Freyja est mariée à un dieu mystérieux nommé Ód (ou Óðr), dont le nom est étrangement proche de celui d’Odin. Ód s’absente pour de longs voyages et finit par disparaître. Inconsolable, Freyja le cherche à travers le monde en versant ses larmes d’or. De leur union naissent deux filles, Hnoss et Gersemi, dont les noms évoquent tous deux des trésors.

Une déesse sans cesse convoitée

La beauté de Freyja attise les convoitises, en particulier celles des géants. À plusieurs reprises, ces ennemis des dieux exigent de l’obtenir pour épouse. Lorsqu’un géant bâtisseur réclame Freyja, le soleil et la lune en paiement de la muraille d’Ásgard, ce sont les ruses de Loki qui permettent d’éviter de la livrer.

Le marteau volé de Thor

Dans le poème de la Þrymskviða, le géant Þrym dérobe le marteau de Thor et exige Freyja en échange de sa restitution. Furieuse, la déesse refuse net. Les dieux trouvent alors une parade : c’est Thor lui-même qui, déguisé en Freyja sous un voile de mariée, se rend chez le géant pour récupérer son arme — un des récits les plus savoureux de la mythologie nordique.

Freyja dans la culture

Freyja a laissé une empreinte durable jusque dans notre vocabulaire. Si Wednesday tient son nom d’Odin et Thursday de Thor, le vendredi (Friday en anglais) dériverait du nom d’une déesse nordique de l’amour, parfois identifiée à Freyja, parfois à Frigg, l’épouse d’Odin — les deux figures ayant tendance à se confondre dans certaines traditions. La déesse continue d’inspirer la littérature, l’opéra — notamment chez Richard Wagner —, la bande dessinée, le cinéma et les jeux vidéo, où elle demeure l’incarnation d’une féminité à la fois sensuelle et guerrière.

Sources et références

  • L’Edda poétique, notamment la Völuspá, la Grímnismál (le Fólkvangr) et la Þrymskviða (le marteau volé).
  • Snorri Sturluson, Edda (ou Edda en prose), en particulier la Gylfaginning (Freyja, ses domaines et ses attributs).
  • Snorri Sturluson, Heimskringla, Ynglinga saga (Freyja, les Vanes et l’introduction du seiðr).
  • Régis Boyer, Les Religions de l’Europe du Nord et L’Edda poétique.
  • Rudolf Simek, Dictionnaire de la mythologie germano-scandinave.

Questions fréquentes

Qui est Freyja dans la mythologie nordique ?

Freyja (« la Dame » en vieux norrois) est l'une des plus grandes déesses du panthéon nordique.

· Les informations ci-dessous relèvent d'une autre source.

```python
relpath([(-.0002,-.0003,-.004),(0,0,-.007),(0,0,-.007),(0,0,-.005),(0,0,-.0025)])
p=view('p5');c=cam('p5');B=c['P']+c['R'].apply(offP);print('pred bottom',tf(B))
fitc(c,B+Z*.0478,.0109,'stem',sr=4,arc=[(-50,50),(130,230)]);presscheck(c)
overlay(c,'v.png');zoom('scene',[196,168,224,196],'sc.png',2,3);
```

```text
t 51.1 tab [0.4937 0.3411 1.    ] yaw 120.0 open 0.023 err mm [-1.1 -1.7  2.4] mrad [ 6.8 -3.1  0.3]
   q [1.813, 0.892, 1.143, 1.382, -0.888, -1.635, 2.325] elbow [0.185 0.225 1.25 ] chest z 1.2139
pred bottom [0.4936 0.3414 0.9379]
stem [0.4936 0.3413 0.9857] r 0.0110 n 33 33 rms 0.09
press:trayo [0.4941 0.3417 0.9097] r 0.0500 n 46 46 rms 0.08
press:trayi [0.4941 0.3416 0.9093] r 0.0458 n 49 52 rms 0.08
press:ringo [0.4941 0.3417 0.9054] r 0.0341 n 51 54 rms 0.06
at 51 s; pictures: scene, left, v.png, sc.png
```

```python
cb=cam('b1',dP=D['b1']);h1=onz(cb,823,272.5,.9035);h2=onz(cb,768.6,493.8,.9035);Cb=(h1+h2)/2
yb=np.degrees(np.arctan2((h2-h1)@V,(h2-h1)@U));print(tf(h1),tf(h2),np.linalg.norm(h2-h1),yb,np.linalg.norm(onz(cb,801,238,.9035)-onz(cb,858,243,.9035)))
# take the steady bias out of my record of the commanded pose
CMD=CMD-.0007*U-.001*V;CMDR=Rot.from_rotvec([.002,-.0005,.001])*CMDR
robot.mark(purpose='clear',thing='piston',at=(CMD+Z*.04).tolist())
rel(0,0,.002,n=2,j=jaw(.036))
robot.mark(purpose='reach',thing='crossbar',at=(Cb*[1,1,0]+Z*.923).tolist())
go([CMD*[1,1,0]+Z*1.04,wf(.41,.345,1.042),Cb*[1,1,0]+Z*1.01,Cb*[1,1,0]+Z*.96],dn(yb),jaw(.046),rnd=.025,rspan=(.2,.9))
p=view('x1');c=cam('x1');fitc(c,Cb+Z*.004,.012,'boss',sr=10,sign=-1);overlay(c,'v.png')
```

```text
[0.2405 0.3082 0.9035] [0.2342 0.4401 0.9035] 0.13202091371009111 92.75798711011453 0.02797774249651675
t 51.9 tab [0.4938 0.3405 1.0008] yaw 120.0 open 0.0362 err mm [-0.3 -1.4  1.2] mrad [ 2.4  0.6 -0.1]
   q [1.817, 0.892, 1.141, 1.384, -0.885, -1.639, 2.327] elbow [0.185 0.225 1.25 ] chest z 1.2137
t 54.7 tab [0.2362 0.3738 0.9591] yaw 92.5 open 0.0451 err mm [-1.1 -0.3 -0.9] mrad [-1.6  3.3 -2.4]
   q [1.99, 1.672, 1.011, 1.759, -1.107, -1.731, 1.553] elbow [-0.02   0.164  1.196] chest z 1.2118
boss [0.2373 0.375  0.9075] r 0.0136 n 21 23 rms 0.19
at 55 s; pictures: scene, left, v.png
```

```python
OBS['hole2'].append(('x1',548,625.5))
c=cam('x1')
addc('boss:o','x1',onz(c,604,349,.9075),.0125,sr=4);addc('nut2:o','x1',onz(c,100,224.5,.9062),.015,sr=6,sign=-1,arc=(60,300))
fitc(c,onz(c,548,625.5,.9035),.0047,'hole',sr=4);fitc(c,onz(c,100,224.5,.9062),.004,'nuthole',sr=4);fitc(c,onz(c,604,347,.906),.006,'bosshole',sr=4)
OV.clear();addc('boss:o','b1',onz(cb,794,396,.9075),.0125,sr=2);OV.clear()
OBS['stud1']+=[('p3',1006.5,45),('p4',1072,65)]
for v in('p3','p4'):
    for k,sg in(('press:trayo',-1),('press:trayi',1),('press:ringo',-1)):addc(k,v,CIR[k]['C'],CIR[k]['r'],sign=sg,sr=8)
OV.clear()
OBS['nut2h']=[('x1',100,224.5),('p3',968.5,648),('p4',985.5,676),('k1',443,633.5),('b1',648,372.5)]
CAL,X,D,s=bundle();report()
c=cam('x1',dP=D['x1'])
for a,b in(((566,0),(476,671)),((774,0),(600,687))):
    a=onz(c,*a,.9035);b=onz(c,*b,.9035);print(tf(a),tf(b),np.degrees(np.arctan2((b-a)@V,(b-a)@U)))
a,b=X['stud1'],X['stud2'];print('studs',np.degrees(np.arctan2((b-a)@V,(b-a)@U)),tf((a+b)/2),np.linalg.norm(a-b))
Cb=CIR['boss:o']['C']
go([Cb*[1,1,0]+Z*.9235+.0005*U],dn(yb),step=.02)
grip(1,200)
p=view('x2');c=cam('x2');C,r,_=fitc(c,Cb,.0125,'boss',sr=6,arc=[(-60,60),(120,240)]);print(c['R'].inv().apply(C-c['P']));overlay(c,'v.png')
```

Issue des Vanes, fille de Njörd et sœur de Freyr, elle préside à l'amour, à la beauté et à la fertilité, mais aussi à la guerre, à la mort et à la magie.

Quels sont les domaines de Freyja ?

Freyja réunit des domaines apparemment opposés : l'amour, le désir, la beauté et la fertilité d'un côté ; la guerre, la mort et la magie de l'autre. Elle est notamment la maîtresse du seiðr, une sorcellerie de divination et d'envoûtement.

Où vont les guerriers morts qui ne rejoignent pas le Valhalla ?

Selon l'Edda de Snorri Sturluson, Freyja choisit la moitié des guerriers tombés au combat et les accueille dans son domaine, le Fólkvangr, où s'élève sa halle Sessrúmnir. L'autre moitié seulement revient à Odin, au Valhalla.

Qu'est-ce que le seiðr et quel est le lien avec Freyja ?

Le seiðr est une forme de magie nordique liée à la prophétie, au destin et à l'envoûtement. D'après la tradition rapportée par Snorri, c'est Freyja, venue des Vanes, qui introduisit le seiðr chez les Ases et l'enseigna à Odin lui-même.

Quels sont les attributs et symboles de Freyja ?

Freyja est associée au collier d'or Brísingamen, à un char tiré par deux chats, à un manteau de plumes de faucon permettant de voler entre les mondes, au sanglier Hildisvíni, et à ses larmes qui se changent en or rouge.